Brilliant illustration, I thought. Even at a young age, kids know that toothbrushes are intimate things. You don’t just go around sharing toothbrushes: they are reserved for your mouth alone.

The toothbrush analogy came flooding back to mind this week while I was watching a TV show. As is the way of much entertainment, the story involved a (young, in-love, responsible, monogamous) dating couple. They were in bed together. Another show later that week depicted another couple waking up together – with different partners than they had woken up with a few weeks earlier in the season.

It got me thinking: how is it that we live in a world where we think that sharing toothbrushes is more intimate than sharing your body? Why does a crowd of children shy away from the thought of picking up a friend’s toothbrush and shoving it in their mouth, but we don’t bat an eyelid at the thought of someone picking up a friend and…. (well, you know.)

Is it the germs on a toothbrush? Sex involves more germs.

Is it the risk of disease? Sex has way more risk (and more reward, as I’ve written about here.)

Is it the intimacy of a toothbrush? Sex is more intimate.

And yet people seem to be willing to brush their bodies together long before they’ll brush with one another’s toothbrushes.

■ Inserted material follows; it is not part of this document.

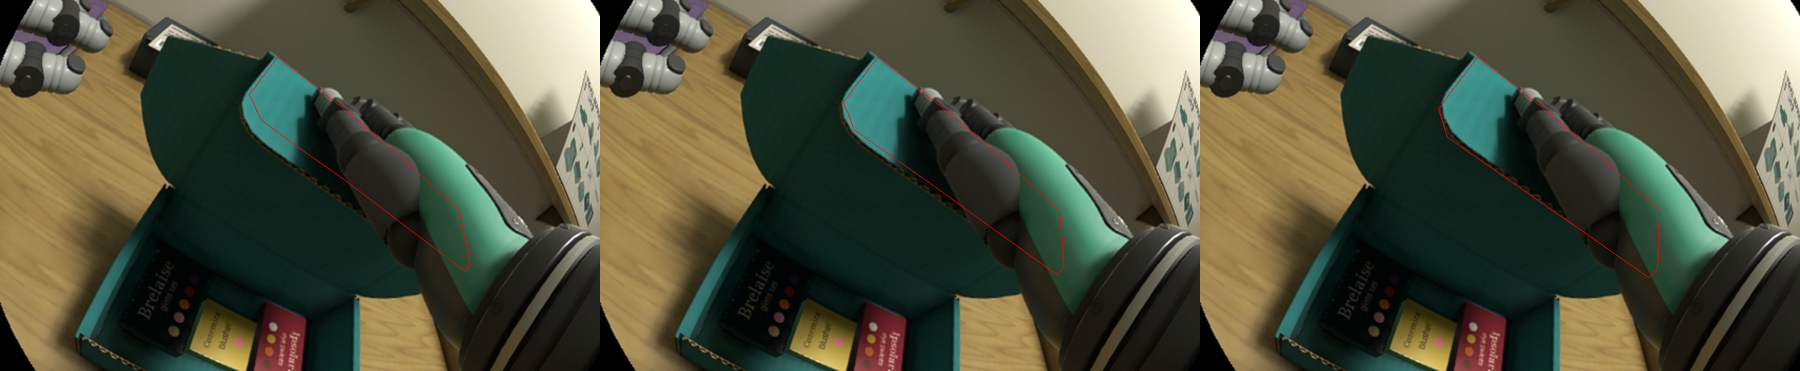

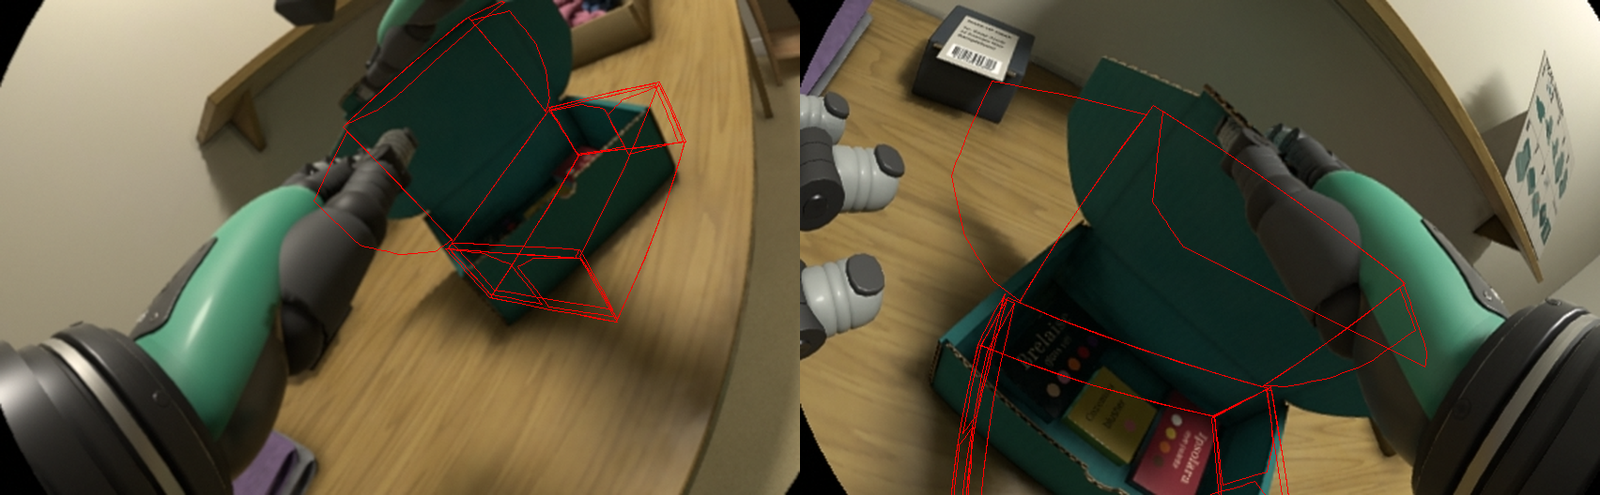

In the last few weeks of our engagement, I remember running an errand – and instead of taking my old-jaloppy of a car, I borrowed my soon-to-be-husband’s significantly nicer set of wheels. I dropped something off at a friend and she walked me out to the parking lot. “Wow,” she observed, “I’m impressed! He trusts you to drive his car!”

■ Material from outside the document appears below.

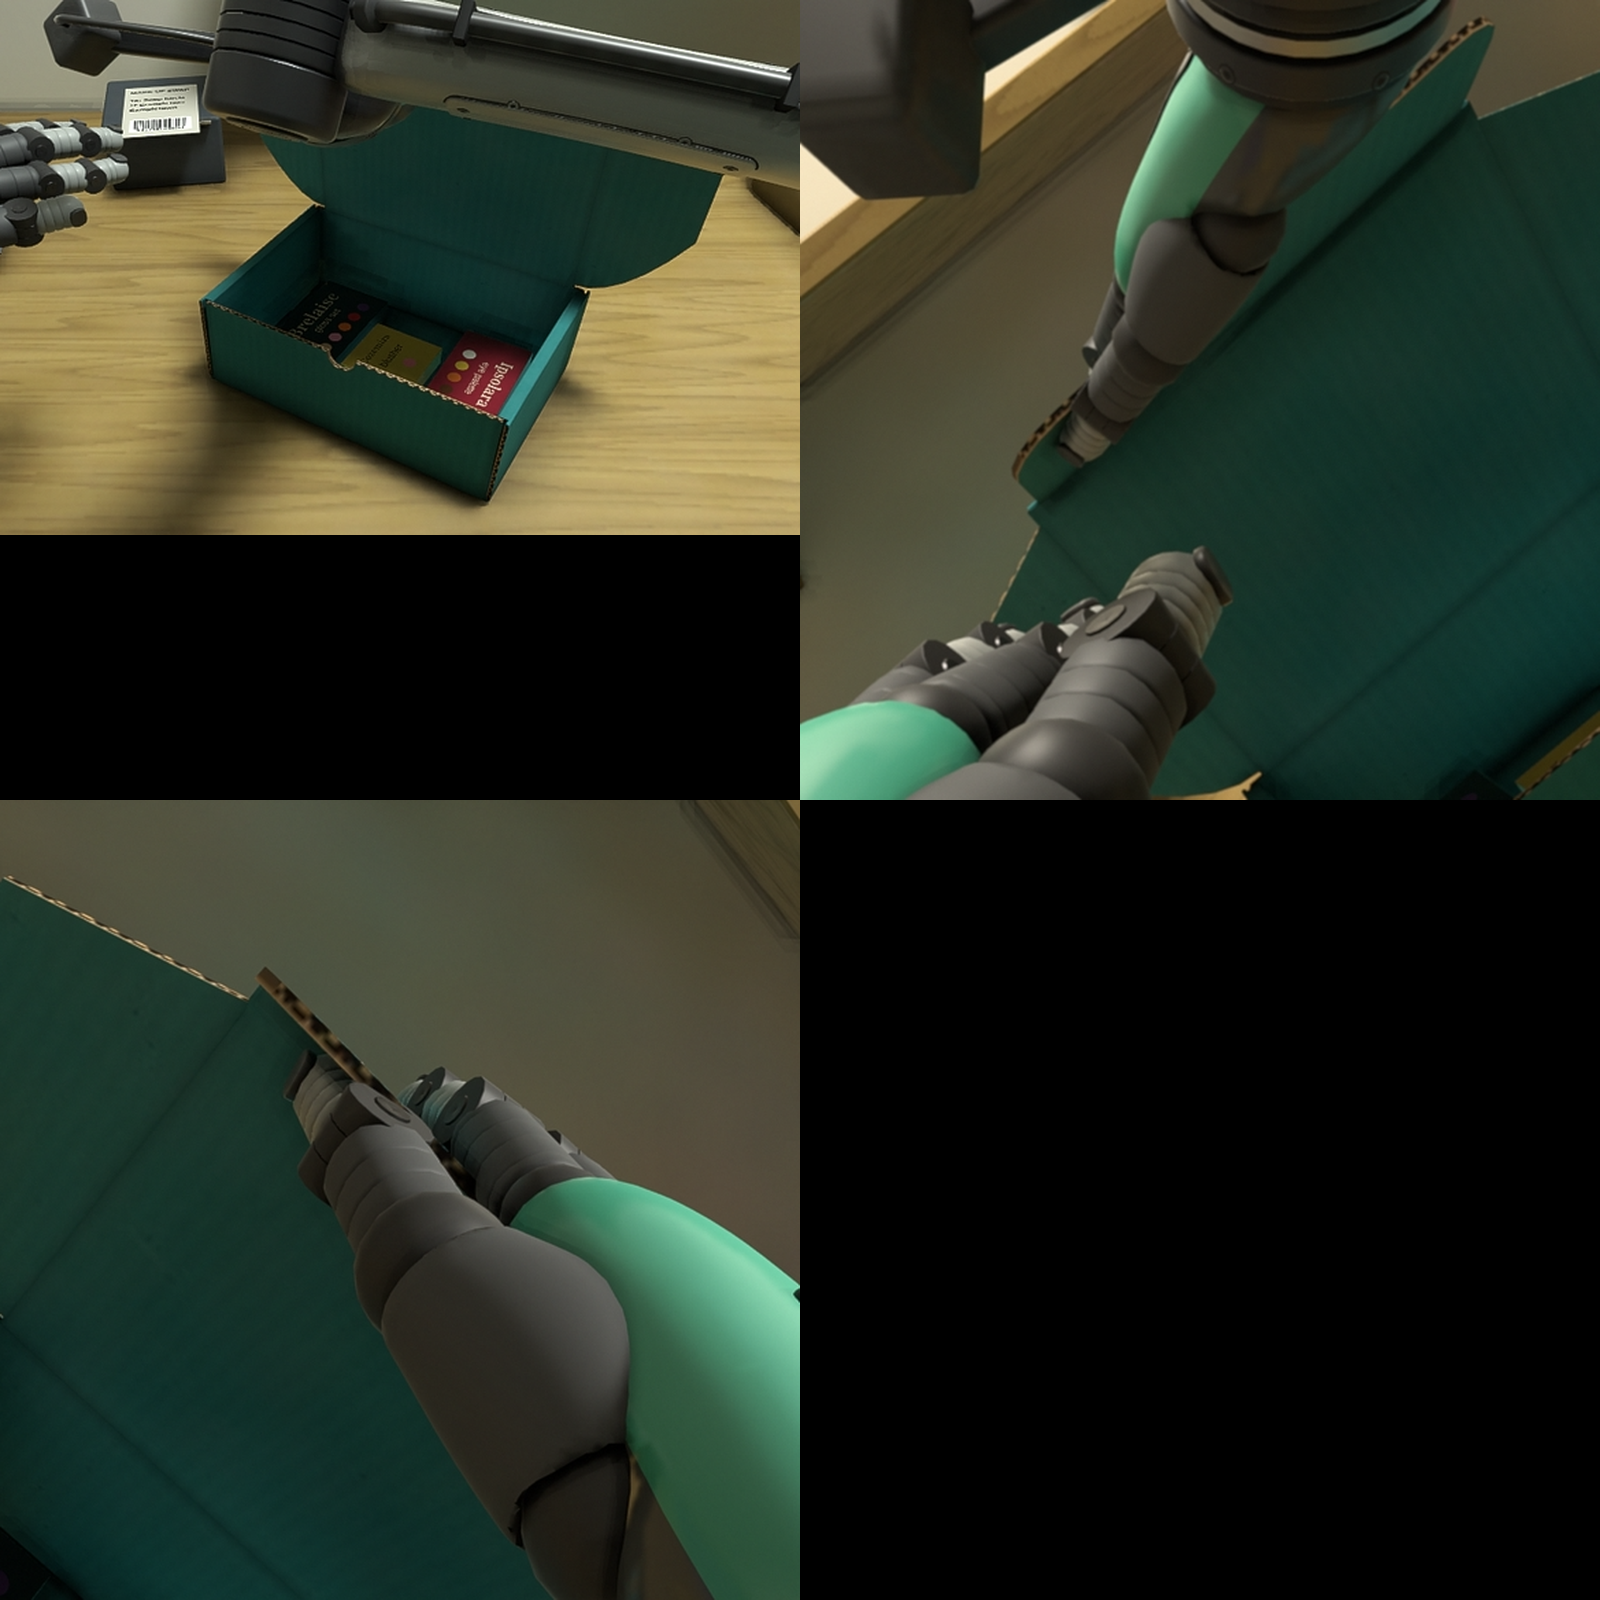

I was stunned. Of course he trusted me with his car. He was about to entrust his heart, his life, his pocket book, his most vulnerable self to me. What was a car in the scheme of things?

Entrusting yourself to someone is more intimate than entrusting your car to them. And sharing your body is more intimate than sharing a toothbrush. By an order of magnitude, in my opinion.

And it makes me wonder if, after an evening of flirting and good chemistry, if handsome guy was to sidle over to delightful girl and whisper, “so, you wanna go home and share my toothbrush?”, whether the response might not be a little different.